Method according to Claim 6, characterised by the fact of comprising a marking phase of the said shapes (13) which corresponds to the said cutting station (S3).
Method according to Claim 5, characterised by the fact that the said positioning phase is carried out while taking into account the intrinsic characteristics of each hide (2), such as the aforementioned defective areas or variations in direction due to the grain of the hide (2) itself, as well as the non-intrinsic characteristics of the hide (2) itself, such as the fact that there might be a specific number of shapes to be obtained.
Machine for cutting hides (2), characterised by the fact that it comprises: automatic conveying means (3) to automatically feed each of the said hides (2) along a feed path (P) extending in sequence through a mapping station (S2) and a cutting station (S3); mapping means (10) for the mapping of the contours (11) of each hide (2) arranged to correspond to the mapping station (S2); positioning means (12) for the positioning of a number of shapes (13) to be cut inside the said contours (11), and cutting means (14) for cutting the shapes (13) themselves arranged to correspond to the said cutting station (S3).

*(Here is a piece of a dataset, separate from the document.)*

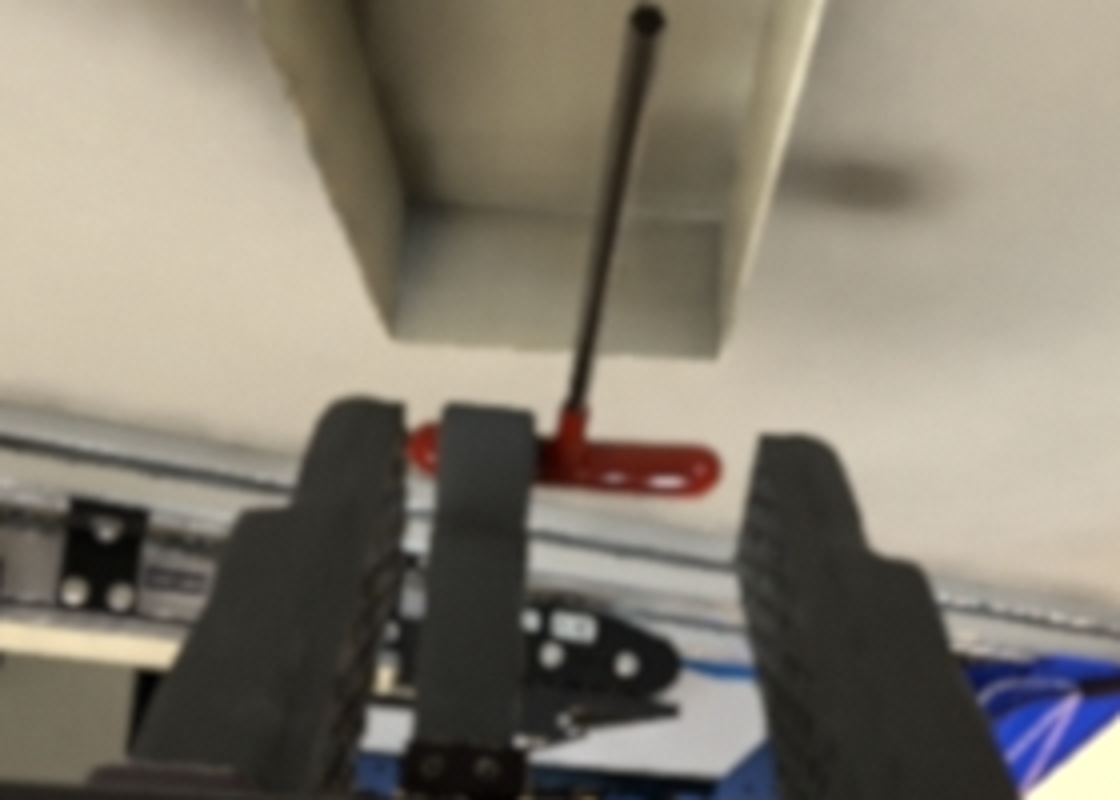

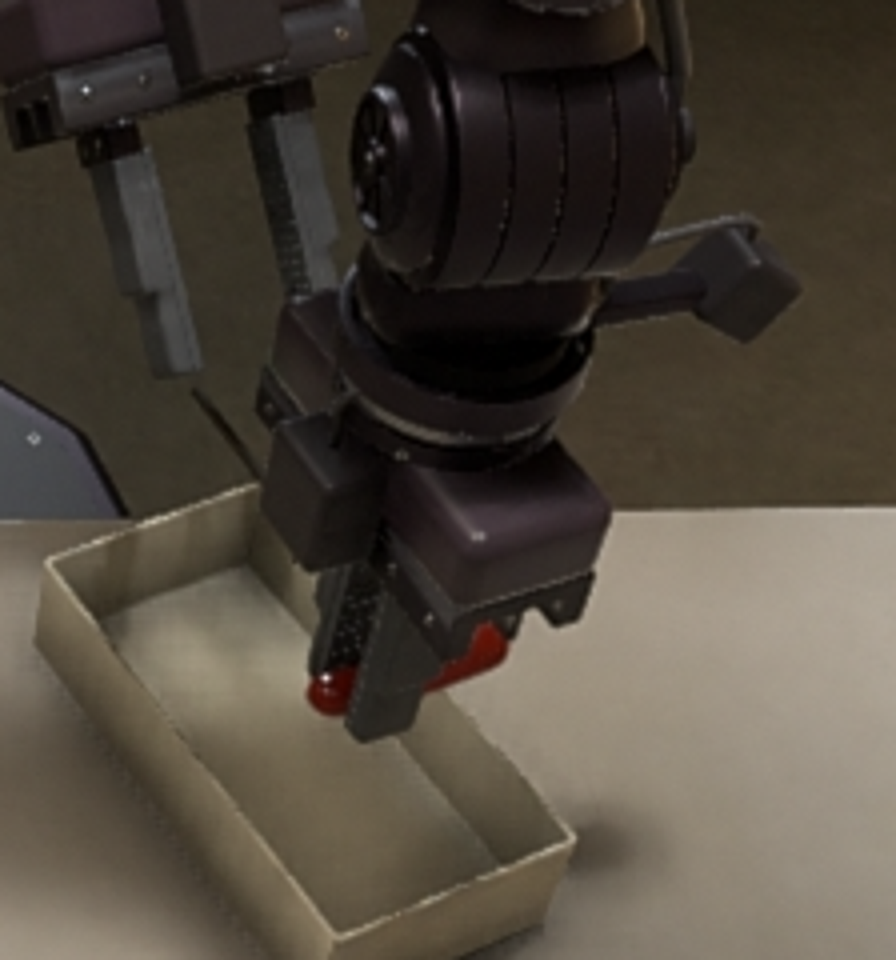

Machine according to Claim 9, characterised by the fact that it comprises a control unit (U) which is input connected to the mapping means (10) and output connected to the cutting means (14) and the conveying means (3).
Machine according to Claims 9 or 10, characterised by the fact that said conveying means (3) comprise at least one mobile transport platform (5) along the feed path (P), a rack feed device (3) for the platform, and a loading/unloading device (8, 9) for the platform (5) arranged to correspond to a loading station (S1) and, respectively, to an unloading station (S4) for the said hides (2).
Machine according to Claim 11, characterised by the fact that the loading station (S1) and the unloading station (S4) are arranged to correspond to respective opposite ends of the said feed path (P).
Machine according to Claim 12, characterised by the fact that the said rack device (3) comprises a forward arm (R1) which extends along the feed path (P) beginning from the said loading station (S1) and a return arm (R2) which extends parallel to the feed path 8P) itself beginning from the said unloading station (S4).
Machine according to Claim 13, characterised by the fact that the said transport platform (5) comprises a frame (5) and a grid (7) fixed to the frame (5) for transporting at least one of the said hides (2).
Machine according to Claim 14, characterised by the fact that it comprises a number of transport platforms (5) which can be simultaneously moved along the said feed path (P).
Machine according to Claim 10, characterised by the fact that the said positioning means (12) are part of the said control means (U), the said mapping means (10) being film means for obtaining images which are output connected to the control unit (U).
Machine according to Claim 16, characterised by the fact that said mapping means (10) comprise at least one TV camera which is trained on the said feed path (P).
Machine according to Claim 10, characterised by the fact that said cutting means (14) comprise at least one cutting head (17) and a device (1) for moving the cutting head (17) itself which is input connected to the said control unit (U) in order to move the cutting head (17) along the hide (2) when it is stationary in relation to the cutting station (S3).
Machine according to Claim 18, characterised by the fact that said cutting head (17) is a water jet cutting head (17), and the cutting means (14) comprise a feed device (22) for the cutting head (17) presenting a duct 824) which is connected to the cutting head (17) itself, and which is provided with at least one spiral portion (26) (27).
Machine according to Claim 16, characterised by the fact that the said cutting means (14) comprise at least one marking head (28) for marking the said hides (2).